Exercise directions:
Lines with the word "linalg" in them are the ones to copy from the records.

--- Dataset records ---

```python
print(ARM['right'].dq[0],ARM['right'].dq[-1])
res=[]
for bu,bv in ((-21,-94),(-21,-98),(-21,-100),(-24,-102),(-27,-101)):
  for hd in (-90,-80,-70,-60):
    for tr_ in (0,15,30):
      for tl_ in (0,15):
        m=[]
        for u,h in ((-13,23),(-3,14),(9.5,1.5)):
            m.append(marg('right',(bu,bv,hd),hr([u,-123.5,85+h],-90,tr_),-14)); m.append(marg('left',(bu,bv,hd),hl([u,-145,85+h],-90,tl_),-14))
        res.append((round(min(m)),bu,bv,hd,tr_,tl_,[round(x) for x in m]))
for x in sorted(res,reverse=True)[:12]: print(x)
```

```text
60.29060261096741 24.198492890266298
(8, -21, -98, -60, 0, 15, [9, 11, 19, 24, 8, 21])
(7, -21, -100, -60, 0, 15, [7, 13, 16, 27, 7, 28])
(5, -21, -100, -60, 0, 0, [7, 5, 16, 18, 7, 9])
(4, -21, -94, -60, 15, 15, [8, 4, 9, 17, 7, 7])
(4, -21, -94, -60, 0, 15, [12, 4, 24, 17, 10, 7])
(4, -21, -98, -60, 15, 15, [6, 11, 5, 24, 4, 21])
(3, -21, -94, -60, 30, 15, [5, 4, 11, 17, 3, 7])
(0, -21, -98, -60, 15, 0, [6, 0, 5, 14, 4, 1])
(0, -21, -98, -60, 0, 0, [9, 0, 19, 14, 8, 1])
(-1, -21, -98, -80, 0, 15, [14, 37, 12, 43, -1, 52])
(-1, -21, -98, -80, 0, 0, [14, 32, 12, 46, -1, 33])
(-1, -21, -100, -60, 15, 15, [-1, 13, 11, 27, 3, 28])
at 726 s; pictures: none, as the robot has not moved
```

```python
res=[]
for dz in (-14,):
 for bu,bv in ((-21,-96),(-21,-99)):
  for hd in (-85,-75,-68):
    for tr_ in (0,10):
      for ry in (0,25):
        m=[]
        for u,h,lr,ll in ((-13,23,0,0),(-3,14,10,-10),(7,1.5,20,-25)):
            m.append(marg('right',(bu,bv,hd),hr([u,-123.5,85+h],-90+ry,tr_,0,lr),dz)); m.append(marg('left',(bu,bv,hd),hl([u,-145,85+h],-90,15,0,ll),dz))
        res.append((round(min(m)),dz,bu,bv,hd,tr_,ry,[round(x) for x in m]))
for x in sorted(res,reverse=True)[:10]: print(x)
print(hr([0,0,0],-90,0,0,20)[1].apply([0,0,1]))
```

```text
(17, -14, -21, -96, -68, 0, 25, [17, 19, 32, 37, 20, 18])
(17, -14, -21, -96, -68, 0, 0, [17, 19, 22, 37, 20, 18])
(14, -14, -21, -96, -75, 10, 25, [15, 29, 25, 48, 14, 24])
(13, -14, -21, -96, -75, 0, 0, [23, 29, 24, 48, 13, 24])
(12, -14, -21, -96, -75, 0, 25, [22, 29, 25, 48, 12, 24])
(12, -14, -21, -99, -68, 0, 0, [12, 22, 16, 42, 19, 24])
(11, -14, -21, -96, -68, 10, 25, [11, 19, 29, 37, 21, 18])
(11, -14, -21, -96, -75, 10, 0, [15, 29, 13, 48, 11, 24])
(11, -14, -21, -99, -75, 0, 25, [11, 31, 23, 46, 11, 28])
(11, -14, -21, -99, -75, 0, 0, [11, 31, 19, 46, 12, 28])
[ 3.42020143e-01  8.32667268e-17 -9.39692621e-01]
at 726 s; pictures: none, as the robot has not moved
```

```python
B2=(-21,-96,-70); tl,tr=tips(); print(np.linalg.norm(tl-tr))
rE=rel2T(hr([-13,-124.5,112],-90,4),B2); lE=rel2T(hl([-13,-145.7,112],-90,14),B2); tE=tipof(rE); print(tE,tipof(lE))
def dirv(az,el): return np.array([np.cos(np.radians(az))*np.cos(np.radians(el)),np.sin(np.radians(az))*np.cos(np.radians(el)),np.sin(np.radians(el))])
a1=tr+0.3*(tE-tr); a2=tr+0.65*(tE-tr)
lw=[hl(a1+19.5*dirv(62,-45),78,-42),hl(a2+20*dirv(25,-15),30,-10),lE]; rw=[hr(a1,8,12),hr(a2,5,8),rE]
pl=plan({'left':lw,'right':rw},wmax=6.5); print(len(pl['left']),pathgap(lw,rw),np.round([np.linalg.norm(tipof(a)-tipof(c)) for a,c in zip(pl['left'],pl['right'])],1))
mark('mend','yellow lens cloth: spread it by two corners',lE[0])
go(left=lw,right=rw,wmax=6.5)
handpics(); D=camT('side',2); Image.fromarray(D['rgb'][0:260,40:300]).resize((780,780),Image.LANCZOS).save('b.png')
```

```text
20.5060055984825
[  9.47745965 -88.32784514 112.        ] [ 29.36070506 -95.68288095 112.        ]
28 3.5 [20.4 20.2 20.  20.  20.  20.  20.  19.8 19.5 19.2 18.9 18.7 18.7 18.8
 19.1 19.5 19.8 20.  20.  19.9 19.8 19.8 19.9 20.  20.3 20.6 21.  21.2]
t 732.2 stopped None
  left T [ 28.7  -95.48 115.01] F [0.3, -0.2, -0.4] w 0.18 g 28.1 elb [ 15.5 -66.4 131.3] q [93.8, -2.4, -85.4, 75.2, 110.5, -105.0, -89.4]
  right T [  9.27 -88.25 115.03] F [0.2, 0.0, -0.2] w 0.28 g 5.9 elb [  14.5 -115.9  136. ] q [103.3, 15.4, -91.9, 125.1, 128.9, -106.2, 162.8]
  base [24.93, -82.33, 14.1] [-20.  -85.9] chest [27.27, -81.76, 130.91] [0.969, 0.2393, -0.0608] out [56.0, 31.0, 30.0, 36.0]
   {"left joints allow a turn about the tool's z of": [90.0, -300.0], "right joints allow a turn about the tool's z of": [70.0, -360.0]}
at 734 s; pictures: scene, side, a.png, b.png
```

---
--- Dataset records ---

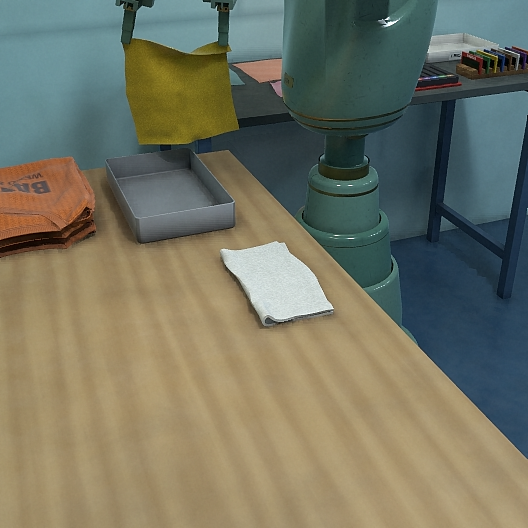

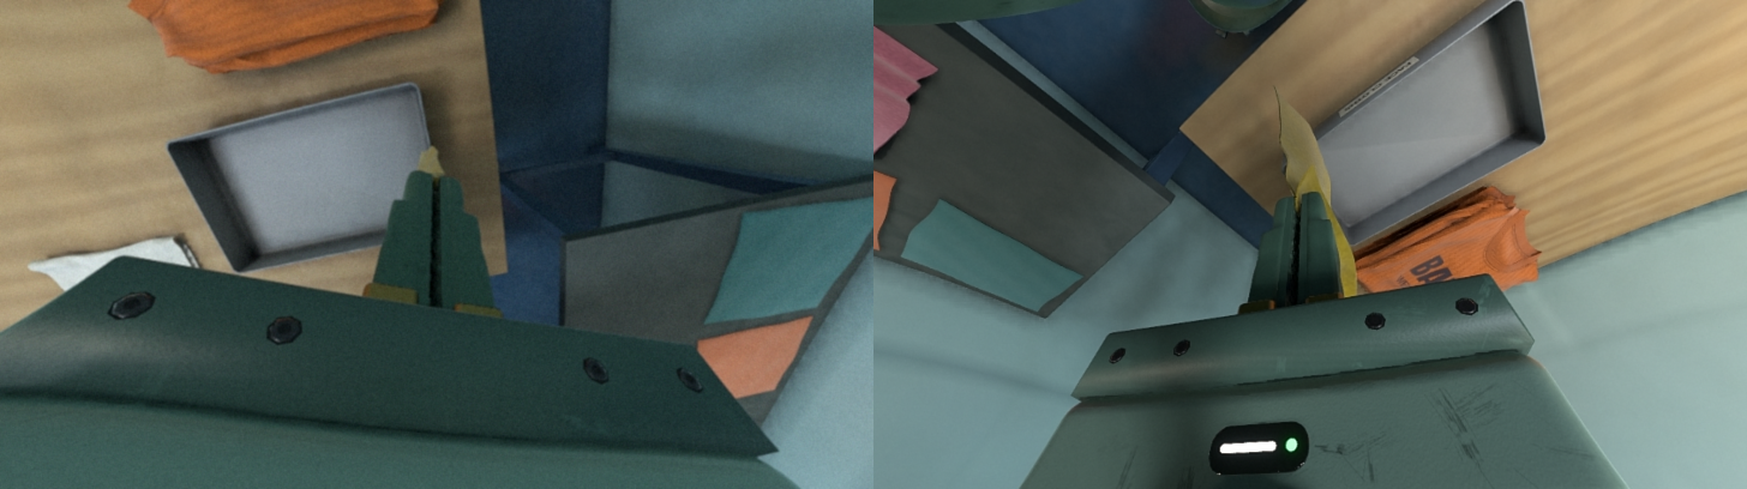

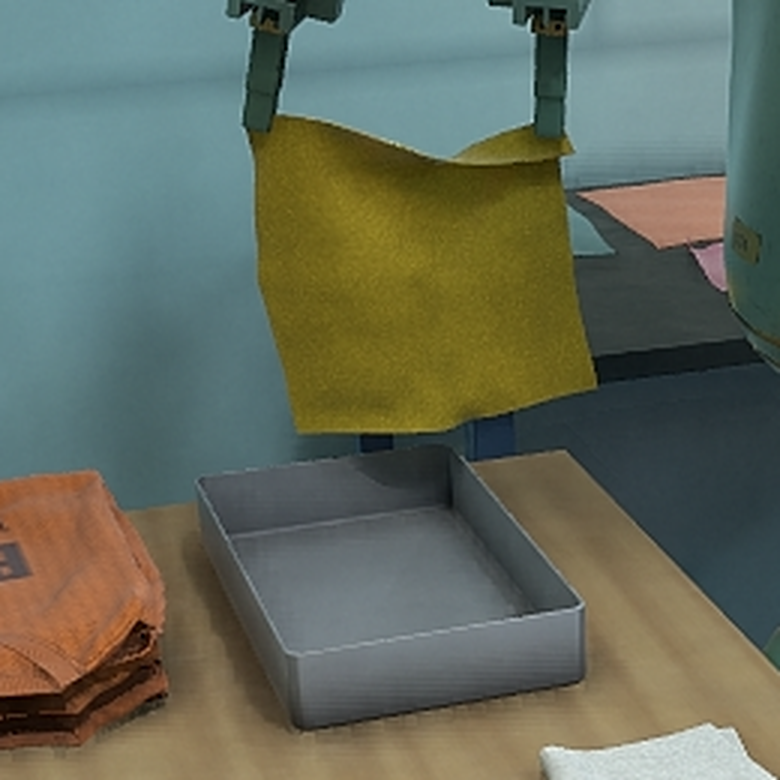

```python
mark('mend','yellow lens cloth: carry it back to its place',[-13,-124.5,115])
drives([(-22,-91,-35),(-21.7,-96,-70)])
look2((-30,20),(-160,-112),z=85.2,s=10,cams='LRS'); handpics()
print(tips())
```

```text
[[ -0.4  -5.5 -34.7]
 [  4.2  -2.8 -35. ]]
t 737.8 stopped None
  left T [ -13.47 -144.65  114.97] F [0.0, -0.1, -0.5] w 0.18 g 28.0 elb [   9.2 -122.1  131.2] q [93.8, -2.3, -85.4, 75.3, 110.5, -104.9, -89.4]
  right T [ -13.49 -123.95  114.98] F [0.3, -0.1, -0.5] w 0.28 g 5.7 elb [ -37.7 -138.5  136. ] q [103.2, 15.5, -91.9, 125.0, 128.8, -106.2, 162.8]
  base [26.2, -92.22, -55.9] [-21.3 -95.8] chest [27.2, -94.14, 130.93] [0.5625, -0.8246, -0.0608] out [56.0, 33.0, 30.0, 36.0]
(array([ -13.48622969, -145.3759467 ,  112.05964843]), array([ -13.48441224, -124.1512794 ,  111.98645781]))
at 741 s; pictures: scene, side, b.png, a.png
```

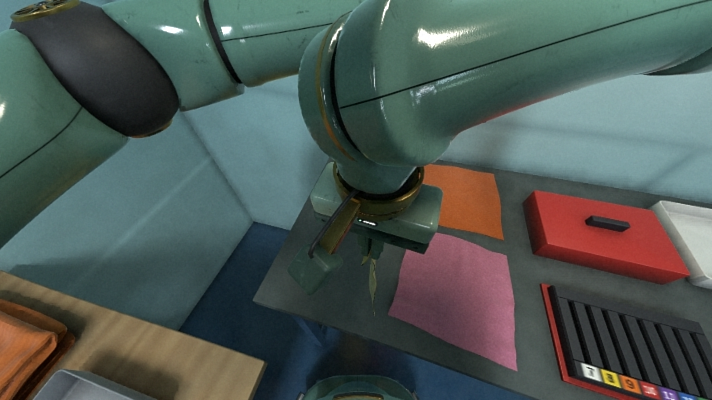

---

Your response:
B2=(-21,-96,-70); tl,tr=tips(); print(np.linalg.norm(tl-tr))
pl=plan({'left':lw,'right':rw},wmax=6.5); print(len(pl['left']),pathgap(lw,rw),np.round([np.linalg.norm(tipof(a)-tipof(c)) for a,c in zip(pl['left'],pl['right'])],1))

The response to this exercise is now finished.